While Savage and others should be applauded for their efforts to reach out to those who may have no one to reach out to, naming the campaign the "It Gets Better Project" in addition to the narrow focus on bullied LGBTQ youth leaves much to be desired.

First, the decision to pick the “It Gets Better” Project name: the implication is that although bullying for LGBTQ youth may be awful, things will get better later in life. While this message, and the project’s stories of how bad LGBTQ bullying improved after high school, ultimately have an optimistic view of the future, they’re inconsiderate of the potential for change at the present.

At the end of the day, any title to any project is going to be somehow limiting in its scope. Yet that does not excuse the narrowly defined focus of the It Gets Better Project on bullied LGBTQ youth. The 15- to 24-age range averages over 11 suicides per day in the United States, according to the American Association of Suicidology.

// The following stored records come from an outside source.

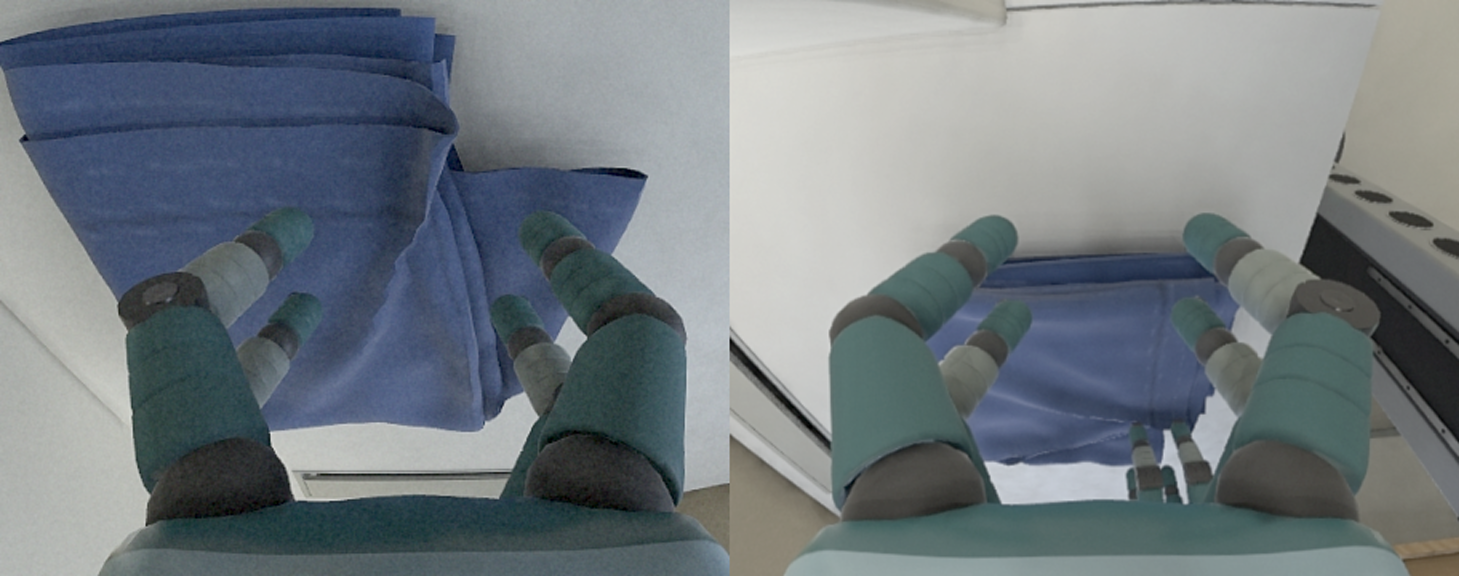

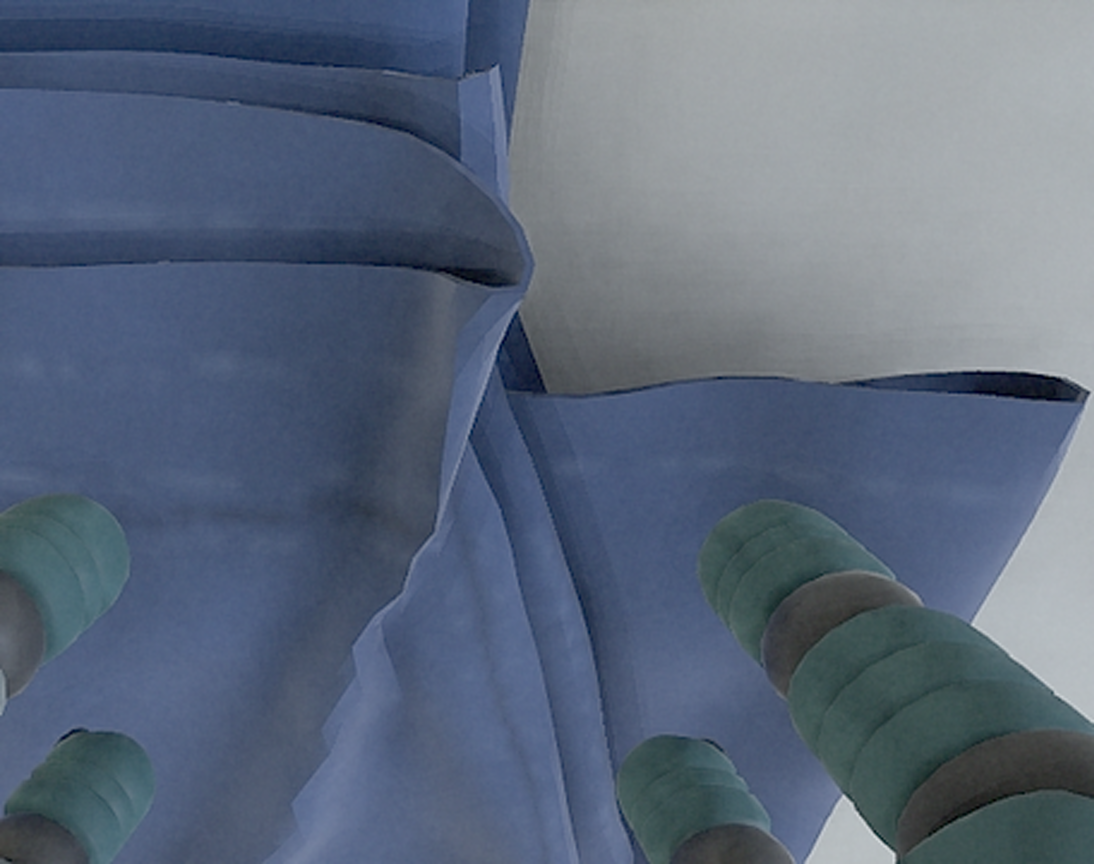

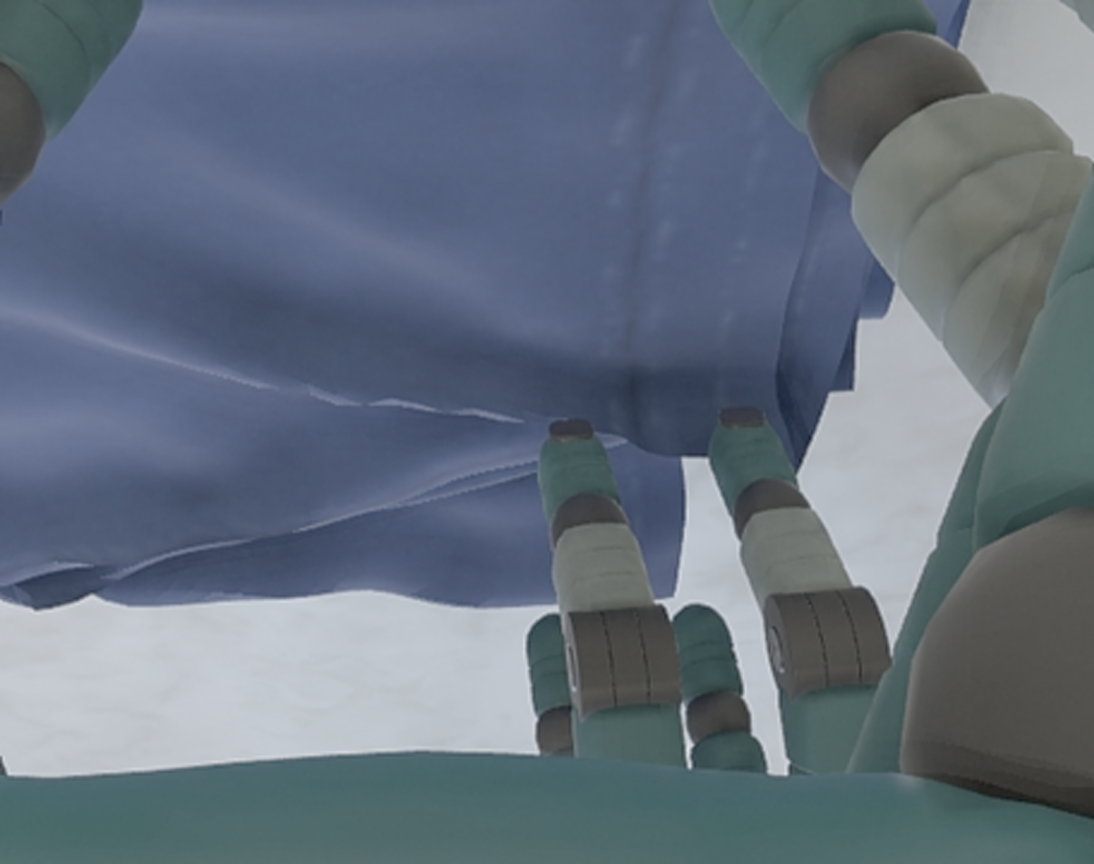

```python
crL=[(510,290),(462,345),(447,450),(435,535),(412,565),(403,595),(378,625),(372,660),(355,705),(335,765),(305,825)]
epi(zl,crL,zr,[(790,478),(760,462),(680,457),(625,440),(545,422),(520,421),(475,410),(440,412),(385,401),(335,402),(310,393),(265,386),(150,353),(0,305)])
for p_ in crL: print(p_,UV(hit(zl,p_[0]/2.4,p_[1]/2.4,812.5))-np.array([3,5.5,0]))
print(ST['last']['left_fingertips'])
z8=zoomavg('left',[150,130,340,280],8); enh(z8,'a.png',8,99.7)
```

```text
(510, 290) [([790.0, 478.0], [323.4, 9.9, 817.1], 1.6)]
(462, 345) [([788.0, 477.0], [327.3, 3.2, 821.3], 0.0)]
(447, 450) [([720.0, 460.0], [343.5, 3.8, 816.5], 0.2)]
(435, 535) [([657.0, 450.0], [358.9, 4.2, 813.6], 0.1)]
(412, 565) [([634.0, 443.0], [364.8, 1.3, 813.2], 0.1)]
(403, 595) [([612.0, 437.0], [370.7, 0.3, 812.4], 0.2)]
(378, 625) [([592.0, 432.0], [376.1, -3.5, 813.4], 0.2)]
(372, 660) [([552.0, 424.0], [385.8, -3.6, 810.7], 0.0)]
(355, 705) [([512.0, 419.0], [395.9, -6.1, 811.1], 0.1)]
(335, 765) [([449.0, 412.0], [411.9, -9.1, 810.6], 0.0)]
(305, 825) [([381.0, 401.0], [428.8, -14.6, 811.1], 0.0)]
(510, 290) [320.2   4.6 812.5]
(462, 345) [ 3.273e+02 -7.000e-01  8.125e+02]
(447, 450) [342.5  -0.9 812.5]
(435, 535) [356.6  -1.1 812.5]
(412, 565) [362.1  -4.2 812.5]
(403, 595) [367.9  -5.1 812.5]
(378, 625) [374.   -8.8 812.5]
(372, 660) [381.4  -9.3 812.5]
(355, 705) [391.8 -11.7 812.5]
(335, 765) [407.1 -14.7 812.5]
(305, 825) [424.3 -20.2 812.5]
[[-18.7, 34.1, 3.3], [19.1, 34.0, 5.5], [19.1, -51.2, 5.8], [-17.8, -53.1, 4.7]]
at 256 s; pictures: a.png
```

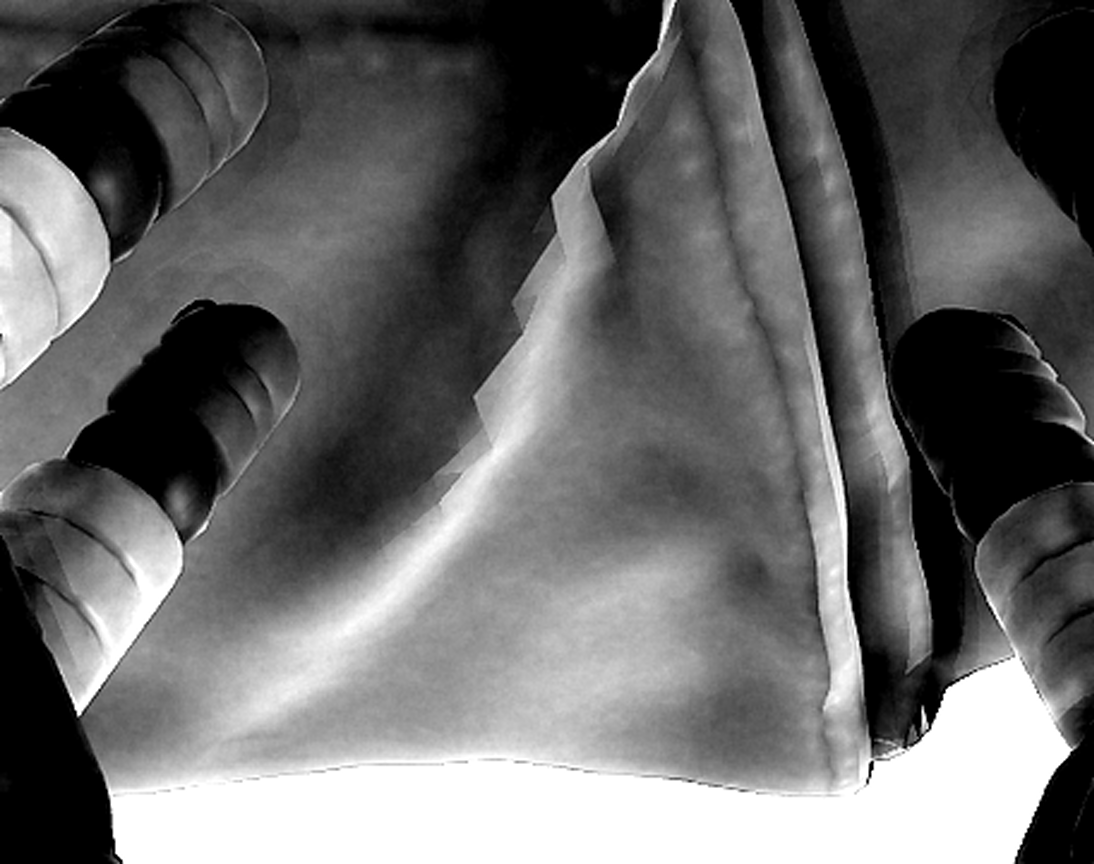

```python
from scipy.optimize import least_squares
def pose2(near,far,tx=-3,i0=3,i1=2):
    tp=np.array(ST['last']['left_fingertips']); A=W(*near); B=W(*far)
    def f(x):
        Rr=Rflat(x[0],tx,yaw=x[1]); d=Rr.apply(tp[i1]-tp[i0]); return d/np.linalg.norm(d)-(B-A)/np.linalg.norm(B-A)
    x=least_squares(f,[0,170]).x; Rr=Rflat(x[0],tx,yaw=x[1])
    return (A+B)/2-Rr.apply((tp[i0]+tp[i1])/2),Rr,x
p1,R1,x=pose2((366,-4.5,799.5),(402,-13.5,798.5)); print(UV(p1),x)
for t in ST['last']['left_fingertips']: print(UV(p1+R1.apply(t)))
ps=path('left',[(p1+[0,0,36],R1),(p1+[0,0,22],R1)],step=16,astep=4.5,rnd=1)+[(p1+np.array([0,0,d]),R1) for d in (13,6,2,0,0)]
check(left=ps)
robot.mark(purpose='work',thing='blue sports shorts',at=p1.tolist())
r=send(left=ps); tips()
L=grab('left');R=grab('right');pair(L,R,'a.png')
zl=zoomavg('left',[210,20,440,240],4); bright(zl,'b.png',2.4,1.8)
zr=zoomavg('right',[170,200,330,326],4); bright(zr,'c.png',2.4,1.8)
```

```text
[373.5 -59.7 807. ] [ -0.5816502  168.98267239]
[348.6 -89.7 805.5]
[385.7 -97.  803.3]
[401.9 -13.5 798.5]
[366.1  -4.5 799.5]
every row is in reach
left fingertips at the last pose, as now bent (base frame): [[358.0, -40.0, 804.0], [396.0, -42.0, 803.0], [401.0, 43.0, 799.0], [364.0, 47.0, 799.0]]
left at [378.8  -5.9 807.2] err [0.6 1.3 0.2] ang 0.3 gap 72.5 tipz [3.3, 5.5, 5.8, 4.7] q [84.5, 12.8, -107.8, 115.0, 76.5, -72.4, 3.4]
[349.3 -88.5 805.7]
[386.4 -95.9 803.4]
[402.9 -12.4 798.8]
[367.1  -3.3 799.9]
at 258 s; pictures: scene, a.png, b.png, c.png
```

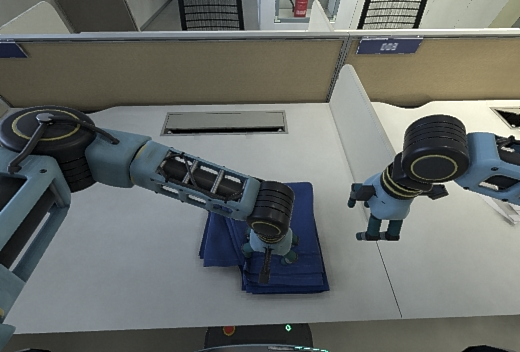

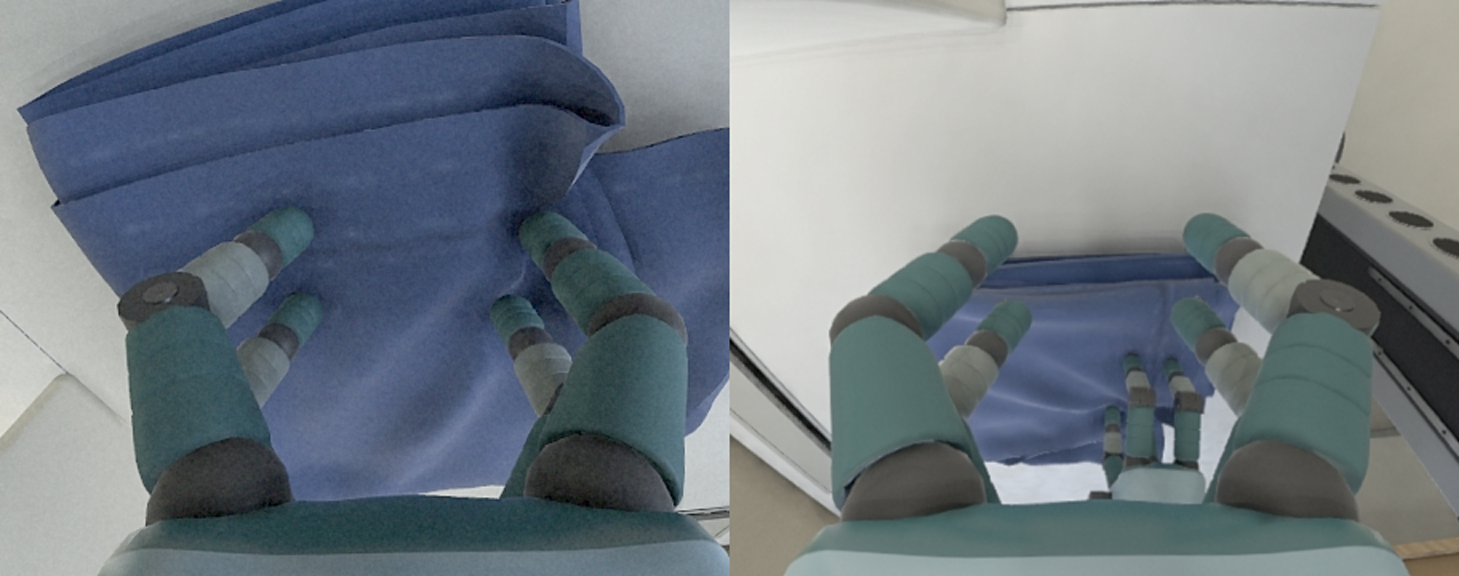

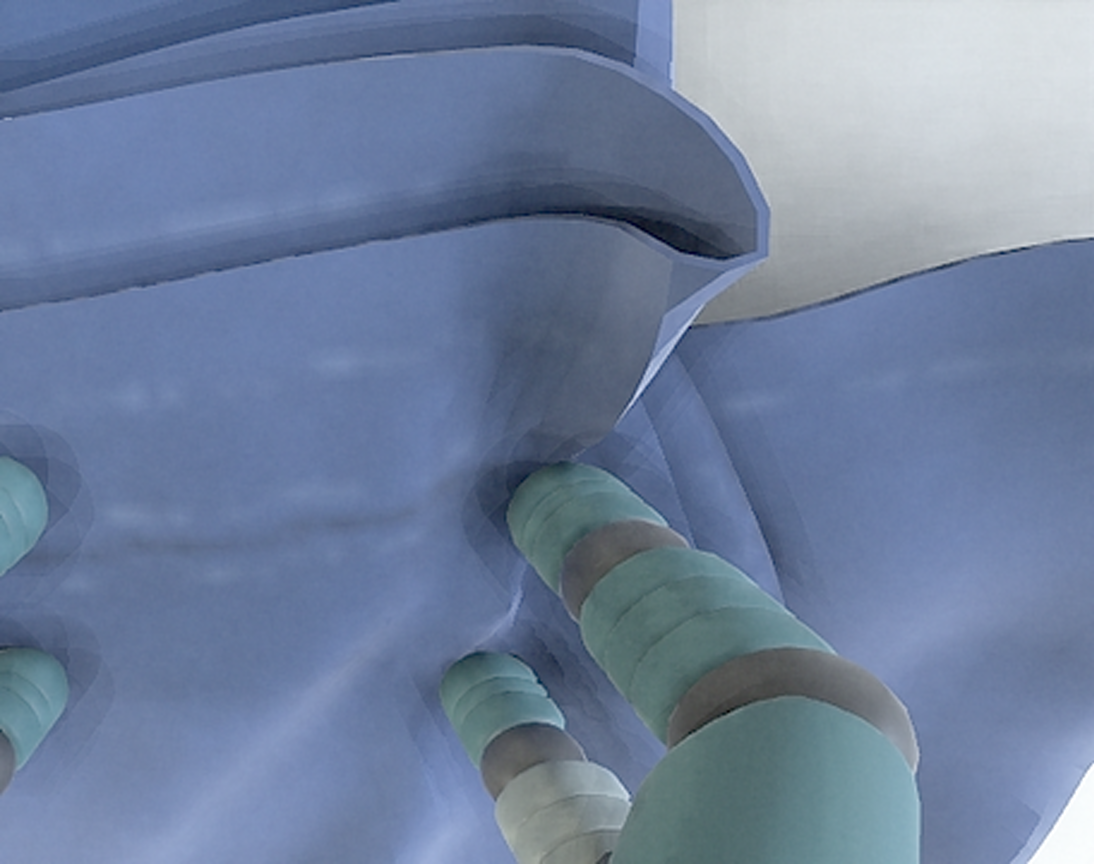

Over the almost month-long period in between the suicide of Rutgers University freshman Tyler Clementi and the present, the national media has highlighted 10 or so of the 300 estimated youth suicides — all because the 10 were gay and were bullied.

Without diminishing the magnitude of LGBTQ bullying and tragedy of the 10 suicides, people like the creators of the It Gets Better Project have been taken in by this contrived media story in the haste to support LGBTQ youth and condemn LGBTQ bullying. In so defining the 10 suicides as something associated with their LGBTQ identification, the creators of the Project have framed the discussion outside of the equally valid yet more inclusive categories of youth suicides or suicides in general.

Why frame the story as an LGBTQ issue instead of a more inclusive definition? It is doubtful if a story on 10 unconnected youth suicides or simply 10 unconnected suicides would be considered "newsworthy."

Also, the battle for equal LGBTQ rights via state marriage policies and in the federal "Don't Ask, Don't Tell" policy makes LGBTQ rights the civil rights battle of today. While I completely support the LGBTQ community in its fight for equal rights, there are better ways to champion equal rights than by creating a project that does not target the 95 percent or more of those youth that committed suicide during the same time as those who were publicized by the media.